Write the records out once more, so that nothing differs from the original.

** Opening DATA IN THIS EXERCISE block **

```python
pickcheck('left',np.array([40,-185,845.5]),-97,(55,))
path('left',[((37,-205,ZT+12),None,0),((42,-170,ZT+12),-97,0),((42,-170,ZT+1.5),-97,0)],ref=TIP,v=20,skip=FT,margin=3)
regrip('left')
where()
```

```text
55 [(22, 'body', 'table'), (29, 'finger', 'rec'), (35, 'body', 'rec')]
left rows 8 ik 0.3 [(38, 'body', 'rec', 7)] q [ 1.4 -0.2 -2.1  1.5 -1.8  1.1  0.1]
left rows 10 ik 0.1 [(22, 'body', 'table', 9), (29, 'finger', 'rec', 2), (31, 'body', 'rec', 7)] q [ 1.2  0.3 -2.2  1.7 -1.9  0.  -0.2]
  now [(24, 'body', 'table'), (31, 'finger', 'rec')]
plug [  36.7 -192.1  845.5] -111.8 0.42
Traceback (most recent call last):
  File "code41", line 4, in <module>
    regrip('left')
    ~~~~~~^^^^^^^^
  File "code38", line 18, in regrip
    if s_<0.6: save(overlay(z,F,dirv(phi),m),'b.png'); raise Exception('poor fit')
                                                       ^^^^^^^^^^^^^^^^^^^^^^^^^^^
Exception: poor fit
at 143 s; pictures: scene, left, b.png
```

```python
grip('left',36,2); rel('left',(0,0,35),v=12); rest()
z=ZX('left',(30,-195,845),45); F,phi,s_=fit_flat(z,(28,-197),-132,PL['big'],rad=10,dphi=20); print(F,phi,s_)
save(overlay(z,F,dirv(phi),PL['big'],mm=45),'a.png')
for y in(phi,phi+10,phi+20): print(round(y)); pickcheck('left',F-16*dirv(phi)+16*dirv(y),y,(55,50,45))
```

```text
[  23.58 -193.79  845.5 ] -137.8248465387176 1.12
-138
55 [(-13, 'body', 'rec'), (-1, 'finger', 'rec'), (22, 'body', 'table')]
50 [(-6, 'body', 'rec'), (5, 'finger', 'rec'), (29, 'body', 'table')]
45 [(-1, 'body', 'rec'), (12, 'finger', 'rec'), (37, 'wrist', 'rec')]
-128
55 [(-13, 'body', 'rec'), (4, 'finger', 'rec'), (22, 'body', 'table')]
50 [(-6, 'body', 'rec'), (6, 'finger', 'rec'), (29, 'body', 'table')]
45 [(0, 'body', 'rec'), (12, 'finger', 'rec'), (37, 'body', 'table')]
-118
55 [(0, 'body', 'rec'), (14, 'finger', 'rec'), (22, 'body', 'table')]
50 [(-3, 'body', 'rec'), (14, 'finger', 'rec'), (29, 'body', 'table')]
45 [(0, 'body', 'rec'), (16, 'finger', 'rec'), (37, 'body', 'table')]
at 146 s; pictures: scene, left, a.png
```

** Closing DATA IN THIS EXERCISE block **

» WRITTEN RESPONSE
```python
pickcheck('left',np.array([40,-185,845.5]),-97,(55,))
path('left',[((37,-205,ZT+12),None,0),((42,-170,ZT+12),-97,0),((42,-170,ZT+1.5),-97,0)],ref=TIP,v=20,skip=FT,margin=3)
regrip('left')
where()
```

```text
55 [(22, 'body', 'table'), (29, 'finger', 'rec'), (35, 'body', 'rec')]
left rows 8 ik 0.3 [(38, 'body', 'rec', 7)] q [ 1.4 -0.2 -2.1  1.5 -1.8  1.1  0.1]
left rows 10 ik 0.1 [(22, 'body', 'table', 9), (29, 'finger', 'rec', 2), (31, 'body', 'rec', 7)] q [ 1.2  0.3 -2.2  1.7 -1.9  0.  -0.2]
  now [(24, 'body', 'table'), (31, 'finger', 'rec')]
plug [  36.7 -192.1  845.5] -111.8 0.42
Traceback (most recent call last):
  File "code41", line 4, in <module>
    regrip('left')
    ~~~~~~^^^^^^^^
  File "code38", line 18, in regrip
    if s_<0.6: save(overlay(z,F,dirv(phi),m),'b.png'); raise Exception('poor fit')
                                                       ^^^^^^^^^^^^^^^^^^^^^^^^^^^
Exception: poor fit
at 143 s; pictures: scene, left, b.png
```

```python
grip('left',36,2); rel('left',(0,0,35),v=12); rest()
z=ZX('left',(30,-195,845),45); F,phi,s_=fit_flat(z,(28,-197),-132,PL['big'],rad=10,dphi=20); print(F,phi,s_)
save(overlay(z,F,dirv(phi),PL['big'],mm=45),'a.png')
for y in(phi,phi+10,phi+20): print(round(y)); pickcheck('left',F-16*dirv(phi)+16*dirv(y),y,(55,50,45))
```

```text
[  23.58 -193.79  845.5 ] -137.8248465387176 1.12
-138
55 [(-13, 'body', 'rec'), (-1, 'finger', 'rec'), (22, 'body', 'table')]
50 [(-6, 'body', 'rec'), (5, 'finger', 'rec'), (29, 'body', 'table')]
45 [(-1, 'body', 'rec'), (12, 'finger', 'rec'), (37, 'wrist', 'rec')]
-128
55 [(-13, 'body', 'rec'), (4, 'finger', 'rec'), (22, 'body', 'table')]
50 [(-6, 'body', 'rec'), (6, 'finger', 'rec'), (29, 'body', 'table')]
45 [(0, 'body', 'rec'), (12, 'finger', 'rec'), (37, 'body', 'table')]
-118
55 [(0, 'body', 'rec'), (14, 'finger', 'rec'), (22, 'body', 'table')]
50 [(-3, 'body', 'rec'), (14, 'finger', 'rec'), (29, 'body', 'table')]
45 [(0, 'body', 'rec'), (16, 'finger', 'rec'), (37, 'body', 'table')]
at 146 s; pictures: scene, left, a.png
```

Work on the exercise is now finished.